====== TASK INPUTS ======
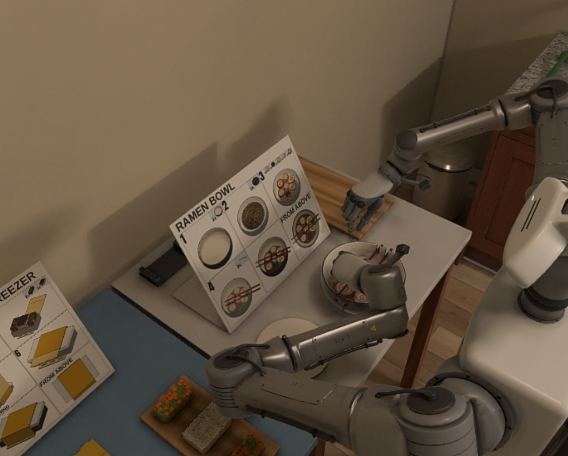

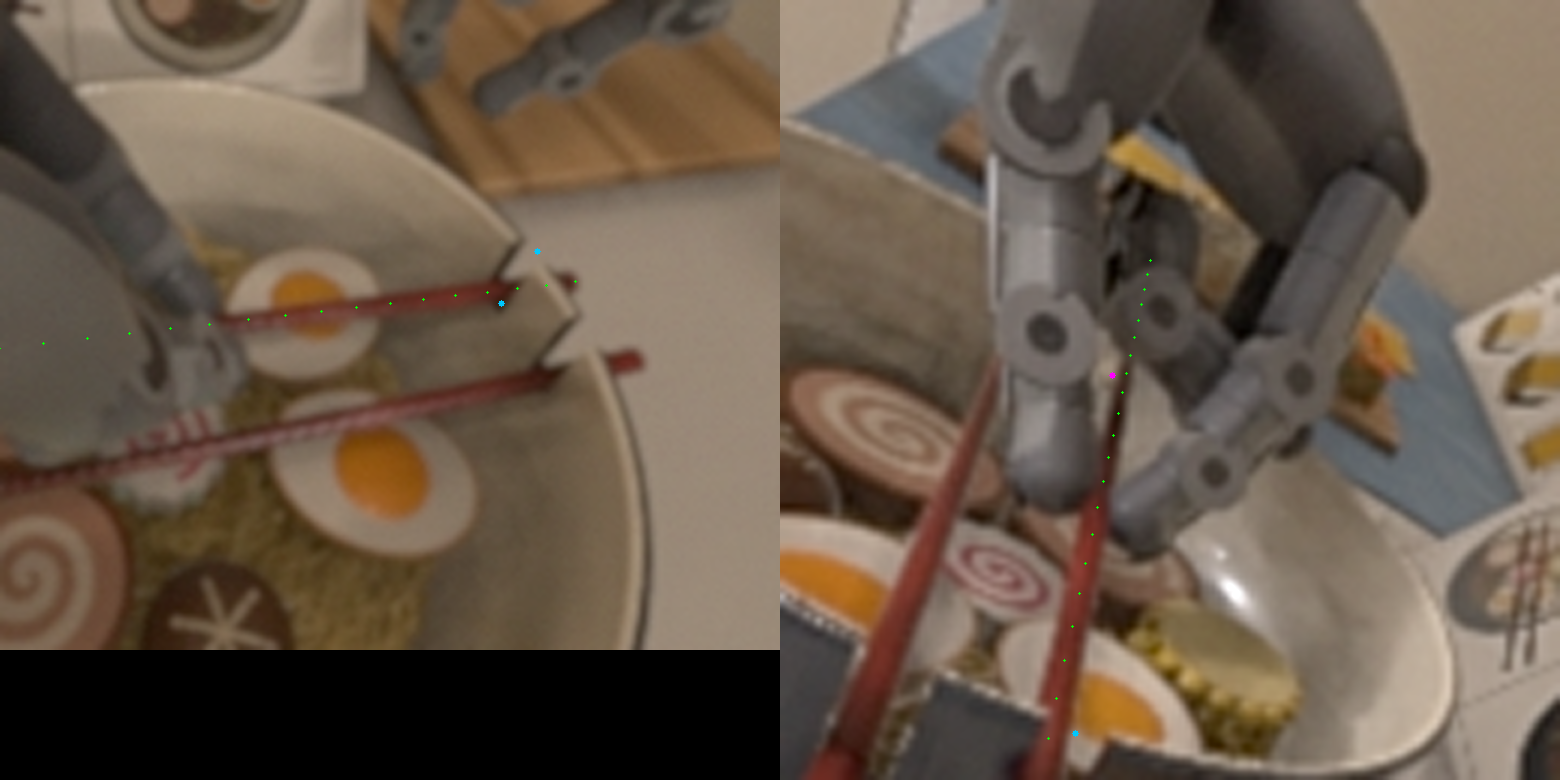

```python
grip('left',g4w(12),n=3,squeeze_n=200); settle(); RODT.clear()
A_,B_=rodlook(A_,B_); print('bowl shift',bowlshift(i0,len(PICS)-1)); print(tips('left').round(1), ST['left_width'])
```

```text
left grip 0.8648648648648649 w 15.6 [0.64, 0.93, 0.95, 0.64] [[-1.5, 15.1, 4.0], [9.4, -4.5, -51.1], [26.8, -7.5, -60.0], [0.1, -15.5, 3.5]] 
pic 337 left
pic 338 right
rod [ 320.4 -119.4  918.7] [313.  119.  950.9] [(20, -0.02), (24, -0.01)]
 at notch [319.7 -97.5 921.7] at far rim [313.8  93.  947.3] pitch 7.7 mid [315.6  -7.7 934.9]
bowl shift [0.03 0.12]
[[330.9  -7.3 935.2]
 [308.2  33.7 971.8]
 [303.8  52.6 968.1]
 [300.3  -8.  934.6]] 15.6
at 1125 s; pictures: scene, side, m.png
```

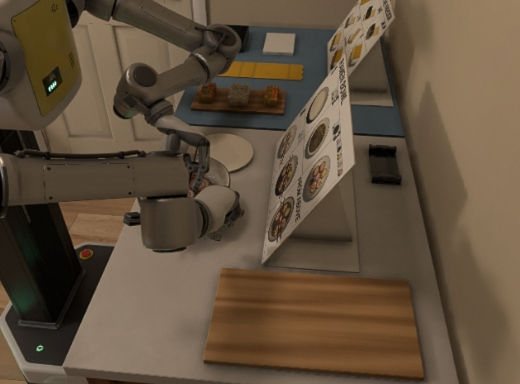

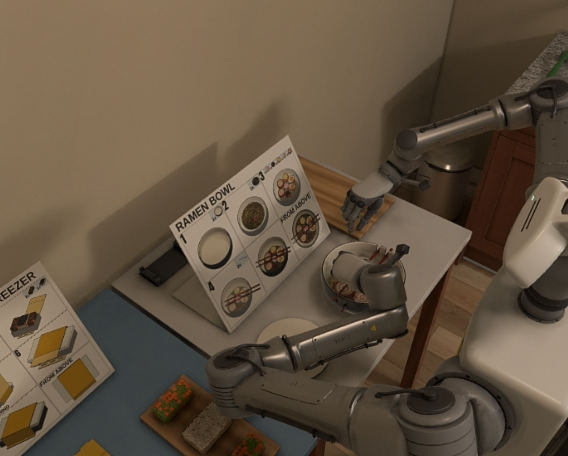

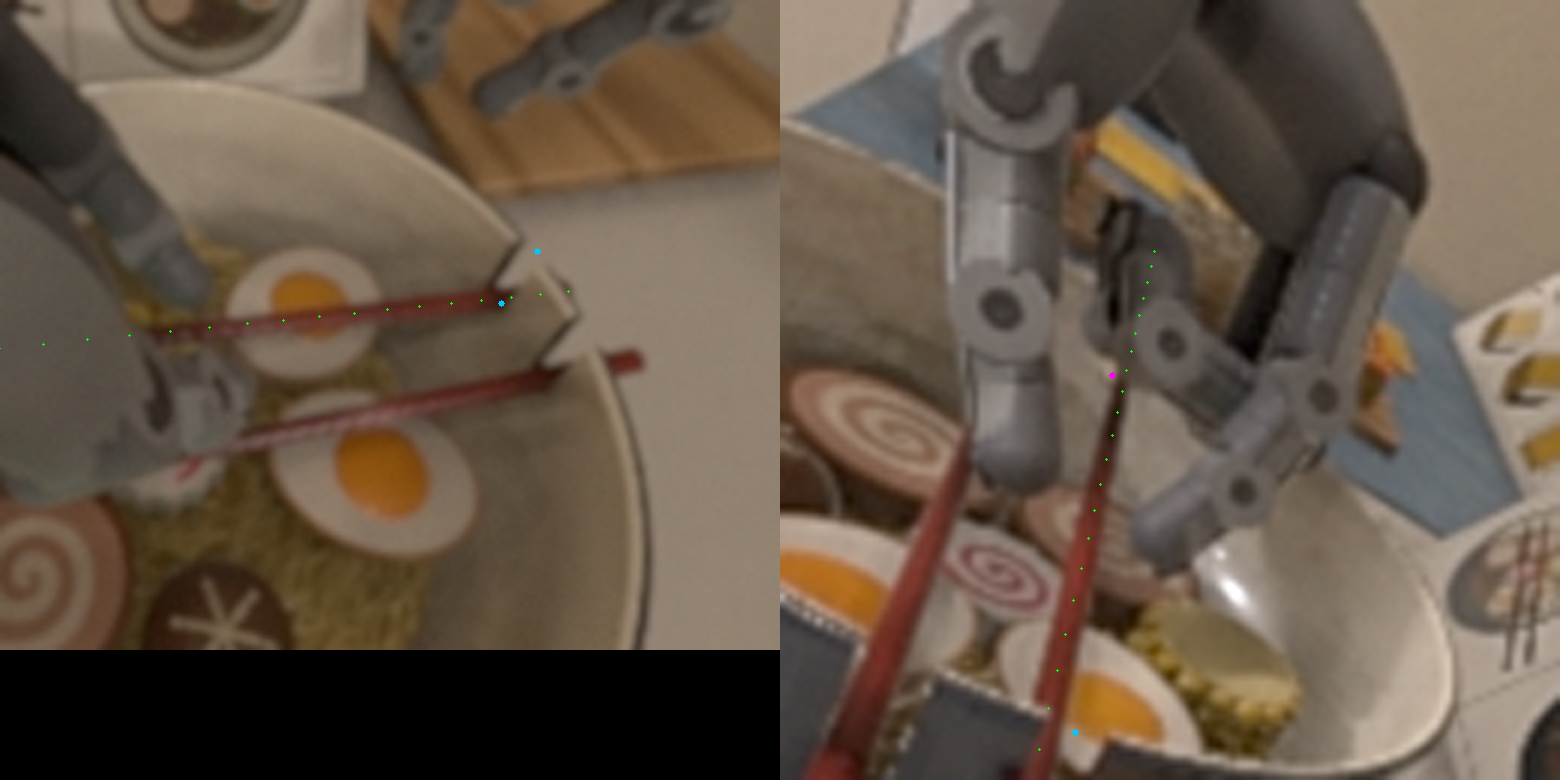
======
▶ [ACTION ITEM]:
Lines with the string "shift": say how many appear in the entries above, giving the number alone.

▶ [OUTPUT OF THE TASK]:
2